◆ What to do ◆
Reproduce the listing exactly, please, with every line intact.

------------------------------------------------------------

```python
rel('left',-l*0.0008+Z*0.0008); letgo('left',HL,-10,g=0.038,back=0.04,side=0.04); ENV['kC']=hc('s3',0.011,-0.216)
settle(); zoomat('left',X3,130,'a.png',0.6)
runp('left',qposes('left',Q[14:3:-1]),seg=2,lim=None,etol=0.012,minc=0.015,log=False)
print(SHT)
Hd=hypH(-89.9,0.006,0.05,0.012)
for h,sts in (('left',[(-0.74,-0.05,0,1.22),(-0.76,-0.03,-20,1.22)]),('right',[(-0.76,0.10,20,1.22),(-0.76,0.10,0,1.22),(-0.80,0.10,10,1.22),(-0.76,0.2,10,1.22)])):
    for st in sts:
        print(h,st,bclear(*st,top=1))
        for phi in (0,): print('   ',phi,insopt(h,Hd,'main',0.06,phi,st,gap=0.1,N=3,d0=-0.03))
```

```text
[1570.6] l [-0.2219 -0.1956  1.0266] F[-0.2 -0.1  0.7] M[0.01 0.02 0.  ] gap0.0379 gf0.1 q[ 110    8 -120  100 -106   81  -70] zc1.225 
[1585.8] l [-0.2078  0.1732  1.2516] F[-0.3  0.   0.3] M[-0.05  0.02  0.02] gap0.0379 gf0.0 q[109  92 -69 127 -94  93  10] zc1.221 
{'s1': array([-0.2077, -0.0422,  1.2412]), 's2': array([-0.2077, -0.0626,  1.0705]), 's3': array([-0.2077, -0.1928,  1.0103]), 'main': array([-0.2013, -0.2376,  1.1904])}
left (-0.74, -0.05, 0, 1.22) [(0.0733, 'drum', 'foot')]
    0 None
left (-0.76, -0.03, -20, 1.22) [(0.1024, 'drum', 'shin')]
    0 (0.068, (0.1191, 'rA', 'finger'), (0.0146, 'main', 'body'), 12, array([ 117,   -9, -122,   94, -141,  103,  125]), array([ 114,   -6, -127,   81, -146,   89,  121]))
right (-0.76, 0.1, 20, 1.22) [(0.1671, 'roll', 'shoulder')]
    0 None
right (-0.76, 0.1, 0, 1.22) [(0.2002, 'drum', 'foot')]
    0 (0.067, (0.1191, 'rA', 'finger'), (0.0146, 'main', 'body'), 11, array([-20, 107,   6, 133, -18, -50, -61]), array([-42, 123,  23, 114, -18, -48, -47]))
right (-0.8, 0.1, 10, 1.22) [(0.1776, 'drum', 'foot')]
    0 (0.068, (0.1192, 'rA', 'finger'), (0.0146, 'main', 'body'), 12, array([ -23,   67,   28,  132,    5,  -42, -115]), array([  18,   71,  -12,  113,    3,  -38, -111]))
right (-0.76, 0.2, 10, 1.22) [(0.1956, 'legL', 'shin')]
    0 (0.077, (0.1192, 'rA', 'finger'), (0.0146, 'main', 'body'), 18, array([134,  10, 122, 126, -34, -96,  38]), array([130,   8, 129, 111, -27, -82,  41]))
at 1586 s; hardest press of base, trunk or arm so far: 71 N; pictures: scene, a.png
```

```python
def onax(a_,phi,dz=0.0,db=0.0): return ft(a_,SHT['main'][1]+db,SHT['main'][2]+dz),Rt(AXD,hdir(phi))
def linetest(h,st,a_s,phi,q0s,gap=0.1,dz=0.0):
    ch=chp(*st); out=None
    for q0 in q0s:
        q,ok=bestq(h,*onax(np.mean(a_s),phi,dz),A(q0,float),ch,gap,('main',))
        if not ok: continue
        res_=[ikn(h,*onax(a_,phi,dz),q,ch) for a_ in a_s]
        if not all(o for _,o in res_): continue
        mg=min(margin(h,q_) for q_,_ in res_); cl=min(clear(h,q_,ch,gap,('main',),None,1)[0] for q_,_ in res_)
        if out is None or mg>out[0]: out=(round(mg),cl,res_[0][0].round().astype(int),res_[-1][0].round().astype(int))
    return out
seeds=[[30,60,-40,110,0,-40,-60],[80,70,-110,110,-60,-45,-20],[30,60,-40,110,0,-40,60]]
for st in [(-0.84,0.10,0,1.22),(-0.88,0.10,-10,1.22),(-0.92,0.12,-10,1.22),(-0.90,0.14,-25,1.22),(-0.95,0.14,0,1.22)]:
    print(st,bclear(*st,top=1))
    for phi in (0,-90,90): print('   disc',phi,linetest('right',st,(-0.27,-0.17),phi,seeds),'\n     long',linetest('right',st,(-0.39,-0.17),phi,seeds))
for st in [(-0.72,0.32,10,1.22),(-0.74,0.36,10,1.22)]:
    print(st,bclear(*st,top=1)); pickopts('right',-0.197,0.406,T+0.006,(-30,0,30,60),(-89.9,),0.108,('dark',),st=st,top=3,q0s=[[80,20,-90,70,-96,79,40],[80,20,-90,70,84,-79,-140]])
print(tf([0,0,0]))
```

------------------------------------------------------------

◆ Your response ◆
```python
rel('left',-l*0.0008+Z*0.0008); letgo('left',HL,-10,g=0.038,back=0.04,side=0.04); ENV['kC']=hc('s3',0.011,-0.216)
settle(); zoomat('left',X3,130,'a.png',0.6)
runp('left',qposes('left',Q[14:3:-1]),seg=2,lim=None,etol=0.012,minc=0.015,log=False)
print(SHT)
Hd=hypH(-89.9,0.006,0.05,0.012)
for h,sts in (('left',[(-0.74,-0.05,0,1.22),(-0.76,-0.03,-20,1.22)]),('right',[(-0.76,0.10,20,1.22),(-0.76,0.10,0,1.22),(-0.80,0.10,10,1.22),(-0.76,0.2,10,1.22)])):
    for st in sts:
        print(h,st,bclear(*st,top=1))
        for phi in (0,): print('   ',phi,insopt(h,Hd,'main',0.06,phi,st,gap=0.1,N=3,d0=-0.03))
```

```text
[1570.6] l [-0.2219 -0.1956  1.0266] F[-0.2 -0.1  0.7] M[0.01 0.02 0.  ] gap0.0379 gf0.1 q[ 110    8 -120  100 -106   81  -70] zc1.225 
[1585.8] l [-0.2078  0.1732  1.2516] F[-0.3  0.   0.3] M[-0.05  0.02  0.02] gap0.0379 gf0.0 q[109  92 -69 127 -94  93  10] zc1.221 
{'s1': array([-0.2077, -0.0422,  1.2412]), 's2': array([-0.2077, -0.0626,  1.0705]), 's3': array([-0.2077, -0.1928,  1.0103]), 'main': array([-0.2013, -0.2376,  1.1904])}
left (-0.74, -0.05, 0, 1.22) [(0.0733, 'drum', 'foot')]
    0 None
left (-0.76, -0.03, -20, 1.22) [(0.1024, 'drum', 'shin')]
    0 (0.068, (0.1191, 'rA', 'finger'), (0.0146, 'main', 'body'), 12, array([ 117,   -9, -122,   94, -141,  103,  125]), array([ 114,   -6, -127,   81, -146,   89,  121]))
right (-0.76, 0.1, 20, 1.22) [(0.1671, 'roll', 'shoulder')]
    0 None
right (-0.76, 0.1, 0, 1.22) [(0.2002, 'drum', 'foot')]
    0 (0.067, (0.1191, 'rA', 'finger'), (0.0146, 'main', 'body'), 11, array([-20, 107,   6, 133, -18, -50, -61]), array([-42, 123,  23, 114, -18, -48, -47]))
right (-0.8, 0.1, 10, 1.22) [(0.1776, 'drum', 'foot')]
    0 (0.068, (0.1192, 'rA', 'finger'), (0.0146, 'main', 'body'), 12, array([ -23,   67,   28,  132,    5,  -42, -115]), array([  18,   71,  -12,  113,    3,  -38, -111]))
right (-0.76, 0.2, 10, 1.22) [(0.1956, 'legL', 'shin')]
    0 (0.077, (0.1192, 'rA', 'finger'), (0.0146, 'main', 'body'), 18, array([134,  10, 122, 126, -34, -96,  38]), array([130,   8, 129, 111, -27, -82,  41]))
at 1586 s; hardest press of base, trunk or arm so far: 71 N; pictures: scene, a.png
```

```python
def onax(a_,phi,dz=0.0,db=0.0): return ft(a_,SHT['main'][1]+db,SHT['main'][2]+dz),Rt(AXD,hdir(phi))
def linetest(h,st,a_s,phi,q0s,gap=0.1,dz=0.0):
    ch=chp(*st); out=None
    for q0 in q0s:
        q,ok=bestq(h,*onax(np.mean(a_s),phi,dz),A(q0,float),ch,gap,('main',))
        if not ok: continue
        res_=[ikn(h,*onax(a_,phi,dz),q,ch) for a_ in a_s]
        if not all(o for _,o in res_): continue
        mg=min(margin(h,q_) for q_,_ in res_); cl=min(clear(h,q_,ch,gap,('main',),None,1)[0] for q_,_ in res_)
        if out is None or mg>out[0]: out=(round(mg),cl,res_[0][0].round().astype(int),res_[-1][0].round().astype(int))
    return out
seeds=[[30,60,-40,110,0,-40,-60],[80,70,-110,110,-60,-45,-20],[30,60,-40,110,0,-40,60]]
for st in [(-0.84,0.10,0,1.22),(-0.88,0.10,-10,1.22),(-0.92,0.12,-10,1.22),(-0.90,0.14,-25,1.22),(-0.95,0.14,0,1.22)]:
    print(st,bclear(*st,top=1))
    for phi in (0,-90,90): print('   disc',phi,linetest('right',st,(-0.27,-0.17),phi,seeds),'\n     long',linetest('right',st,(-0.39,-0.17),phi,seeds))
for st in [(-0.72,0.32,10,1.22),(-0.74,0.36,10,1.22)]:
    print(st,bclear(*st,top=1)); pickopts('right',-0.197,0.406,T+0.006,(-30,0,30,60),(-89.9,),0.108,('dark',),st=st,top=3,q0s=[[80,20,-90,70,-96,79,40],[80,20,-90,70,84,-79,-140]])
print(tf([0,0,0]))
```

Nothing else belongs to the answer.